Lat. Am. appl. res. v.37 n.4 Bahía Blanca oct. 2007


Basic design of a fluidized bed gasifier for rice husk on a pilot scale

J. J. Ramírez1, J. D. Martínez2 and S. L. Petro2

1 Universidade Estadual de Campinas. Laboratório de Processos Térmicos e Engenharia Ambiental. FEM.
CP: 6122 - CEP: 13083-970. Campinas/SP Brasil.

2 Grupo de Investigaciones Ambientales. Universidad Pontificia Bolivariana. Medellín Colombia.,

Abstract — With the purpose of contributing to the energetic valuation of the solid wastes generated by the Colombian agricultural industry, a practical methodology for the design of a fluidized bed gasifier for rice husk on pilot scale was developed. The gasifier equipment, made up of a reaction chamber of 0.3 m of internal diameter and 3 m of overall height, was designed from theoretical and experimental information available in the literature and from the past experiences of the research group. A design procedure was elaborated for each one of the seven parts or subsystems in which the gasifier equipment was divided, intending to produce an energetic gas with aproximately 70 kW of useful energetic power. Experimental tests performed with a gasifier fabricated according to the designs showed that the developed procedure was adequate, with a maximum deviation close to 50% for the operational performance variables. Therefore, the basic model developed in this work shows that it is helpful for preliminary prediction of the equivalence ratio, low heating value, volumetric yield, gas power and cold efficiency obtained in experimental atmospheric bubbling fluidized bed biomass gasification tests.
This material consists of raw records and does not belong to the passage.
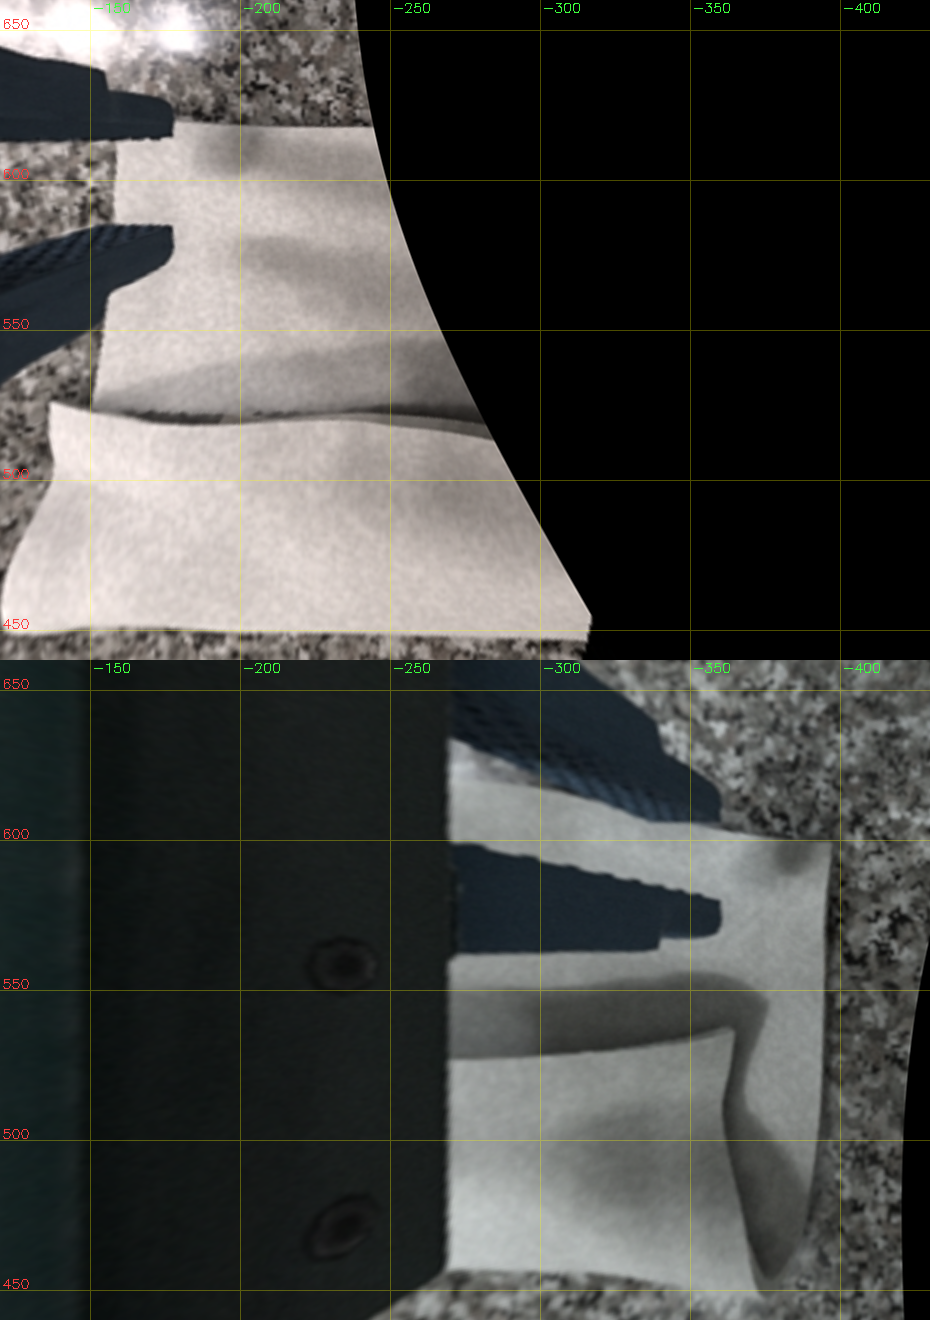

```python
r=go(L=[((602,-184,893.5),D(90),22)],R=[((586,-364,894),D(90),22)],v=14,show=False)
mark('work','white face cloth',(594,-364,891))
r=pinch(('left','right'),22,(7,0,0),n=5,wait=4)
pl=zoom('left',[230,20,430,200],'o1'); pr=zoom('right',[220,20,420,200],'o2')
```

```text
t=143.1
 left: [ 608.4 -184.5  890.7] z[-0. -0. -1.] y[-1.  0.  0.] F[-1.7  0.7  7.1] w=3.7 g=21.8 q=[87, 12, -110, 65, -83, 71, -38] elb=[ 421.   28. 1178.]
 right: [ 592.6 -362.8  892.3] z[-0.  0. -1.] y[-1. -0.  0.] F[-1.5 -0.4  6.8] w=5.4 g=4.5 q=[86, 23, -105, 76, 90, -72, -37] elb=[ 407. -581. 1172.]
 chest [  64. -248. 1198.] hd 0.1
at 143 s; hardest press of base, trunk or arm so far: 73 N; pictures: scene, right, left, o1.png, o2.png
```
Keywords — Rice Husk. Gasification. Fluidized Bed. Biomass.


Currently, most of the electrical or thermal energy consumed in the world is generated through the use of nonrenewable energetic sources that, in the future, will increase strongly their price due to their potential shortage in the market. On the other hand, there are the renewable energetic sources that can in the long term be used permanently without any exhaustion threat. This is the case of the vegetal-type biomass, which is currently being considered a promising energy source.

The world's existing preoccupation about the contamination of the atmosphere with harmful gases for the stability of the planet's weather is combined with the necessity to valorize agricultural wastes like rice husk, cane bagasse and sawdust, among others.
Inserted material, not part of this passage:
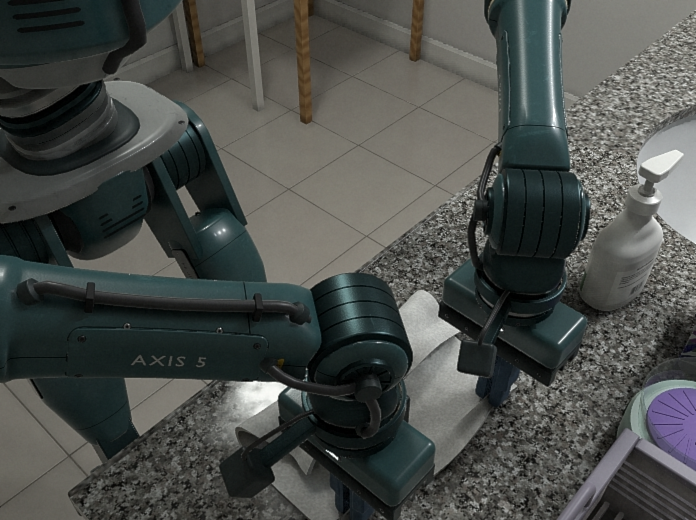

In Colombia, around 2.5 million tons of paddy rice are produced per year whose processing generates aproximately 500,000 tons of rice husk. This waste is currently used for many purposes such as floor covering in stables, moisture retention in crops, and drying of grains in furnaces. Although there are multiples uses for this waste, a great part of the resource remains unused, becoming an environmental problem of solid wastes disposal.

In recent years, there has been a lot of work in rice husk combustion technologies, however, the controlled production of energetic gas obtained through gasification processes has attracted a greater interest. In this process, the rice husk is thermally decomposed in an atmosphere with oxygen deficiency. The fuel gas obtained can be used in many aplications such as feeding furnaces or boilers and fueling internal combustion engines for electrical power generation.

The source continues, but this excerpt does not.